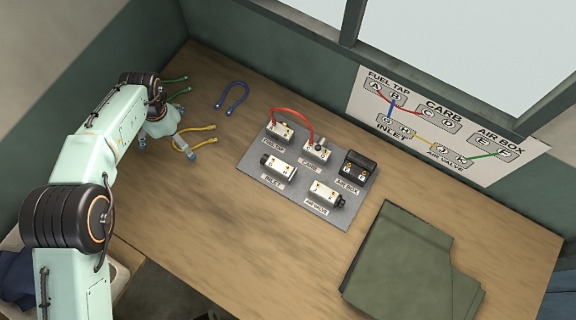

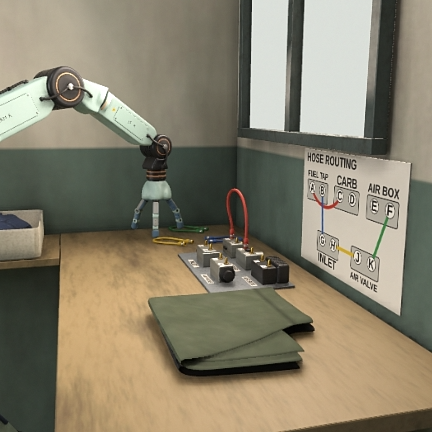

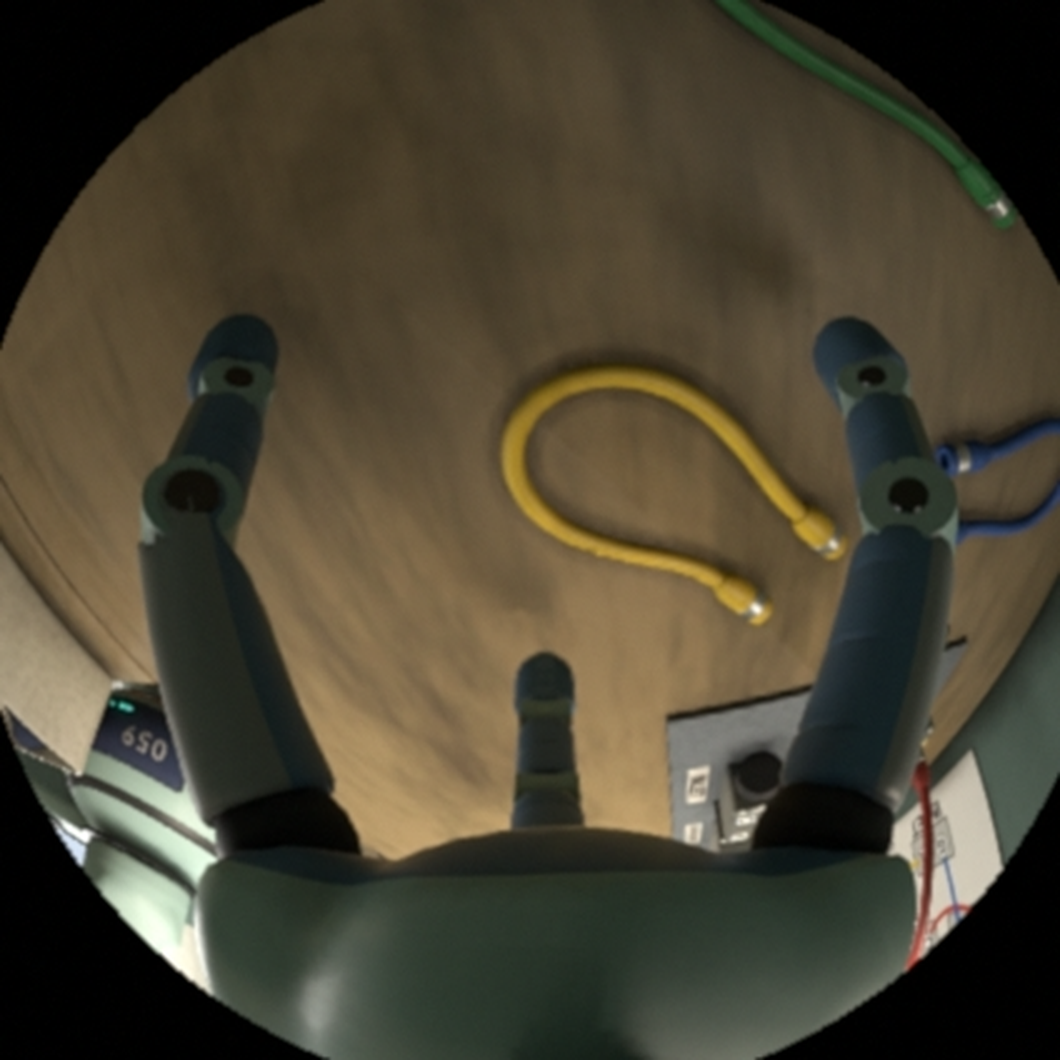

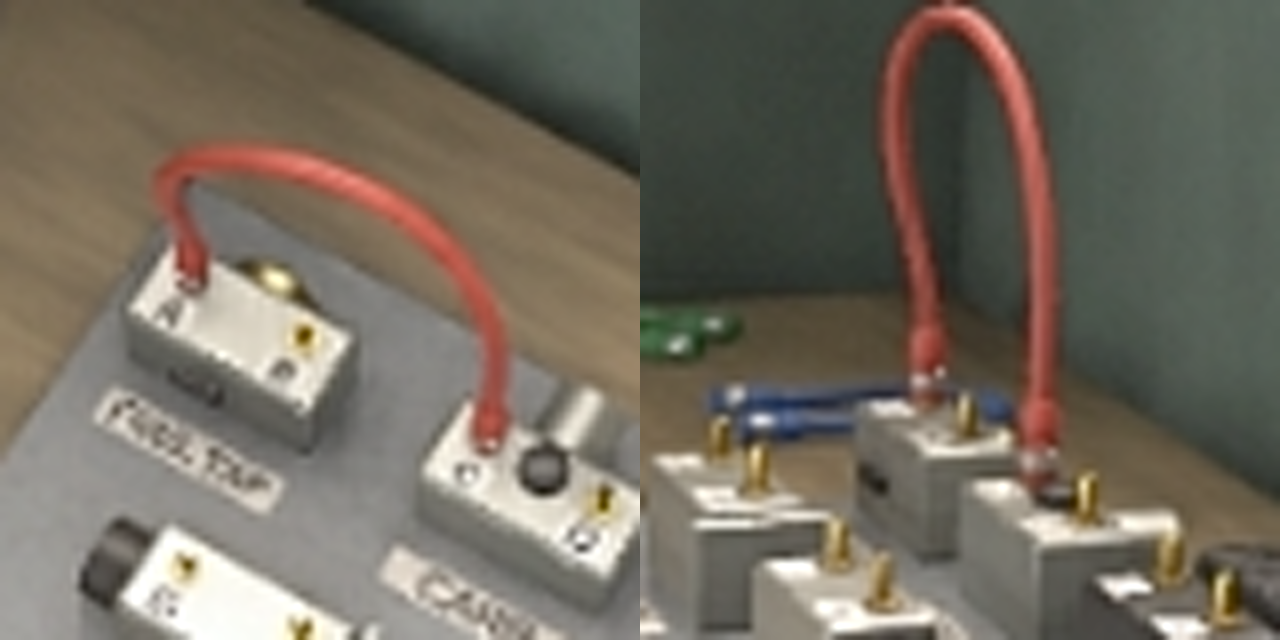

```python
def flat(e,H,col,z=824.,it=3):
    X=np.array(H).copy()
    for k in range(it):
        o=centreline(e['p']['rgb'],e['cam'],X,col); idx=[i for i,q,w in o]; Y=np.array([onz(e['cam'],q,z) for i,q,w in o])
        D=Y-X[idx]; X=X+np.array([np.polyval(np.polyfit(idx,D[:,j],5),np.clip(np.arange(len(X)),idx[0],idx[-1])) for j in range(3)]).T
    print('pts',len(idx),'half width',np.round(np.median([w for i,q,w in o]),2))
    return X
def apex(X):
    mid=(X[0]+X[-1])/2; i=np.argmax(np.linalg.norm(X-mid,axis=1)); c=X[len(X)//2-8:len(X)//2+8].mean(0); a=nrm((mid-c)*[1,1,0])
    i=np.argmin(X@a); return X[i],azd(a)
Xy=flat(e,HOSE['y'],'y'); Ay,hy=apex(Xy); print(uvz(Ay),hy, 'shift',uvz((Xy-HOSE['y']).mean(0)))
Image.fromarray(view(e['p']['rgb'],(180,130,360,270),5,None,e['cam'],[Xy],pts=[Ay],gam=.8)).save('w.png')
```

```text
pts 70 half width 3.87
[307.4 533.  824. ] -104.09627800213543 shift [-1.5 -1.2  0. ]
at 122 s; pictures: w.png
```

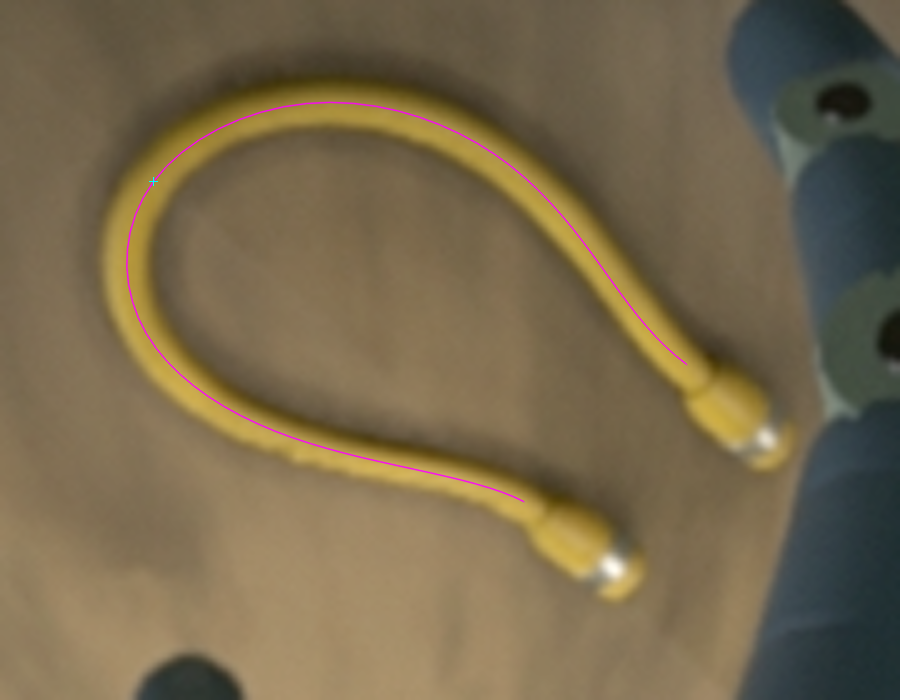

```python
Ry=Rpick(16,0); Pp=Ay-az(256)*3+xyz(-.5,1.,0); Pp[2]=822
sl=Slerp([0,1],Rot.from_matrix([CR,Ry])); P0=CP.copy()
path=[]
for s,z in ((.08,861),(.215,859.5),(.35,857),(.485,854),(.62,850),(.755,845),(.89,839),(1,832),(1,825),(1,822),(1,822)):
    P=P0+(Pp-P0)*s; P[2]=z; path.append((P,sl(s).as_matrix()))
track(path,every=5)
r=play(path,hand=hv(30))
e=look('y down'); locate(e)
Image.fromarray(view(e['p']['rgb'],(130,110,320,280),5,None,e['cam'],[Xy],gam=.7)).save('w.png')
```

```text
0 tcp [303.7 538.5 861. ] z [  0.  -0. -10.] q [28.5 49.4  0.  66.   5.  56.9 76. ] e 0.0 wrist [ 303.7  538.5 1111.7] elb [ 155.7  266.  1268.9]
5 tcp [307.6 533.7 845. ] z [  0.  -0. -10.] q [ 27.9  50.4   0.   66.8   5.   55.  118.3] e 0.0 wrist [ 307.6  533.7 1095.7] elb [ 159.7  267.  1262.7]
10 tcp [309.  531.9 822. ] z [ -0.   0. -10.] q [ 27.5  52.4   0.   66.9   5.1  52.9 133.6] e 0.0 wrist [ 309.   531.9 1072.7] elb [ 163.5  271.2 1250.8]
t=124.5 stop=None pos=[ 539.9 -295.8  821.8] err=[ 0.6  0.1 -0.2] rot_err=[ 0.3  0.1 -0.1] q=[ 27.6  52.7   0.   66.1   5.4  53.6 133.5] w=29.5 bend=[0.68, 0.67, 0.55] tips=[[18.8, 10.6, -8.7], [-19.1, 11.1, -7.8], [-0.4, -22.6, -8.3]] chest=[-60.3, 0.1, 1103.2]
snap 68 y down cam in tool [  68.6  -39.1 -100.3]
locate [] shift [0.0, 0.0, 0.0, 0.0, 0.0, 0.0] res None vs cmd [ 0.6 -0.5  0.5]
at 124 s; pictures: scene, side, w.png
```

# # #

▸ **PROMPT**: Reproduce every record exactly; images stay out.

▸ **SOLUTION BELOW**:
```python
def flat(e,H,col,z=824.,it=3):
    X=np.array(H).copy()
    for k in range(it):
        o=centreline(e['p']['rgb'],e['cam'],X,col); idx=[i for i,q,w in o]; Y=np.array([onz(e['cam'],q,z) for i,q,w in o])
        D=Y-X[idx]; X=X+np.array([np.polyval(np.polyfit(idx,D[:,j],5),np.clip(np.arange(len(X)),idx[0],idx[-1])) for j in range(3)]).T
    print('pts',len(idx),'half width',np.round(np.median([w for i,q,w in o]),2))
    return X
def apex(X):
    mid=(X[0]+X[-1])/2; i=np.argmax(np.linalg.norm(X-mid,axis=1)); c=X[len(X)//2-8:len(X)//2+8].mean(0); a=nrm((mid-c)*[1,1,0])
    i=np.argmin(X@a); return X[i],azd(a)
Xy=flat(e,HOSE['y'],'y'); Ay,hy=apex(Xy); print(uvz(Ay),hy, 'shift',uvz((Xy-HOSE['y']).mean(0)))
Image.fromarray(view(e['p']['rgb'],(180,130,360,270),5,None,e['cam'],[Xy],pts=[Ay],gam=.8)).save('w.png')
```

```text
pts 70 half width 3.87
[307.4 533.  824. ] -104.09627800213543 shift [-1.5 -1.2  0. ]
at 122 s; pictures: w.png
```


```python
Ry=Rpick(16,0); Pp=Ay-az(256)*3+xyz(-.5,1.,0); Pp[2]=822
sl=Slerp([0,1],Rot.from_matrix([CR,Ry])); P0=CP.copy()
path=[]
for s,z in ((.08,861),(.215,859.5),(.35,857),(.485,854),(.62,850),(.755,845),(.89,839),(1,832),(1,825),(1,822),(1,822)):
    P=P0+(Pp-P0)*s; P[2]=z; path.append((P,sl(s).as_matrix()))
track(path,every=5)
r=play(path,hand=hv(30))
e=look('y down'); locate(e)
Image.fromarray(view(e['p']['rgb'],(130,110,320,280),5,None,e['cam'],[Xy],gam=.7)).save('w.png')
```

```text
0 tcp [303.7 538.5 861. ] z [  0.  -0. -10.] q [28.5 49.4  0.  66.   5.  56.9 76. ] e 0.0 wrist [ 303.7  538.5 1111.7] elb [ 155.7  266.  1268.9]
5 tcp [307.6 533.7 845. ] z [  0.  -0. -10.] q [ 27.9  50.4   0.   66.8   5.   55.  118.3] e 0.0 wrist [ 307.6  533.7 1095.7] elb [ 159.7  267.  1262.7]
10 tcp [309.  531.9 822. ] z [ -0.   0. -10.] q [ 27.5  52.4   0.   66.9   5.1  52.9 133.6] e 0.0 wrist [ 309.   531.9 1072.7] elb [ 163.5  271.2 1250.8]
t=124.5 stop=None pos=[ 539.9 -295.8  821.8] err=[ 0.6  0.1 -0.2] rot_err=[ 0.3  0.1 -0.1] q=[ 27.6  52.7   0.   66.1   5.4  53.6 133.5] w=29.5 bend=[0.68, 0.67, 0.55] tips=[[18.8, 10.6, -8.7], [-19.1, 11.1, -7.8], [-0.4, -22.6, -8.3]] chest=[-60.3, 0.1, 1103.2]
snap 68 y down cam in tool [  68.6  -39.1 -100.3]
locate [] shift [0.0, 0.0, 0.0, 0.0, 0.0, 0.0] res None vs cmd [ 0.6 -0.5  0.5]
at 124 s; pictures: scene, side, w.png
```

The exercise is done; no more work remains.